Frequently Asked Questions

What key cyber‑risk concern did the KPMG survey reveal among UK audit committees?
Nearly half (47 %) of UK audit committee members are now dissatisfied with the quality of information they receive about cyber risks, up from 24 % a year earlier.
How does UK concern about time spent on cyber risk compare to the global average?
In the UK, 58 % feel their audit committees do not devote enough agenda time to cyber risk, compared with 45 % globally.
What broader oversight challenge did audit committee members report globally?

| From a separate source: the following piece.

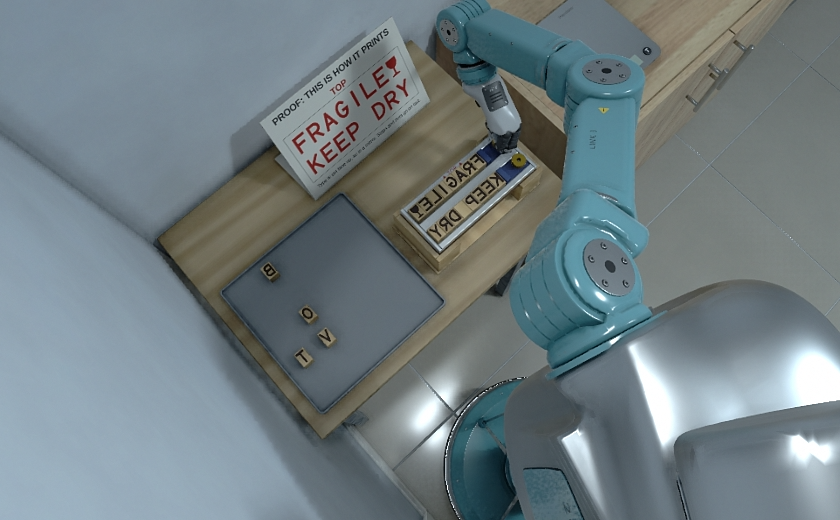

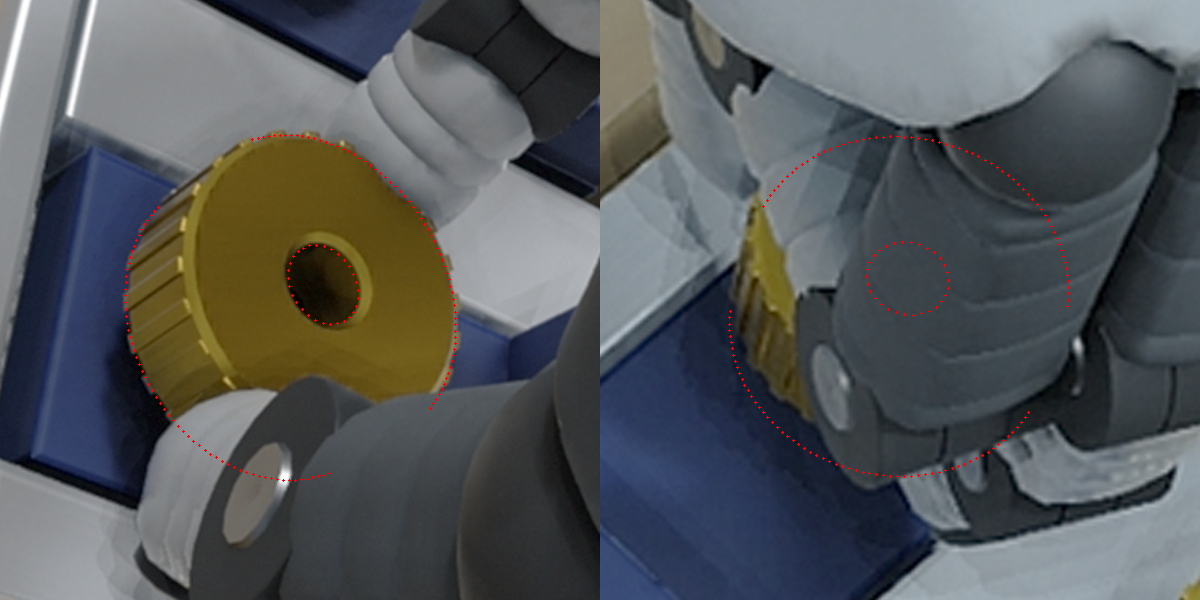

About 43 % of global audit committee members said it's becoming increasingly difficult to oversee major risks such as cyber in addition to financial reporting due to expertise and workload constraints.
Which non‑financial risks are also troubling audit committees?
Audit committees are also concerned about innovation risks and tracking non‑financial leading indicators like talent management and brand perception.
What did KPMG’s leaders comment regarding audit committee workloads?
Timothy Copnell noted that audit committee agendas are overloaded and may be reaching a tipping point, questioning their capacity to properly execute fundamental responsibilities.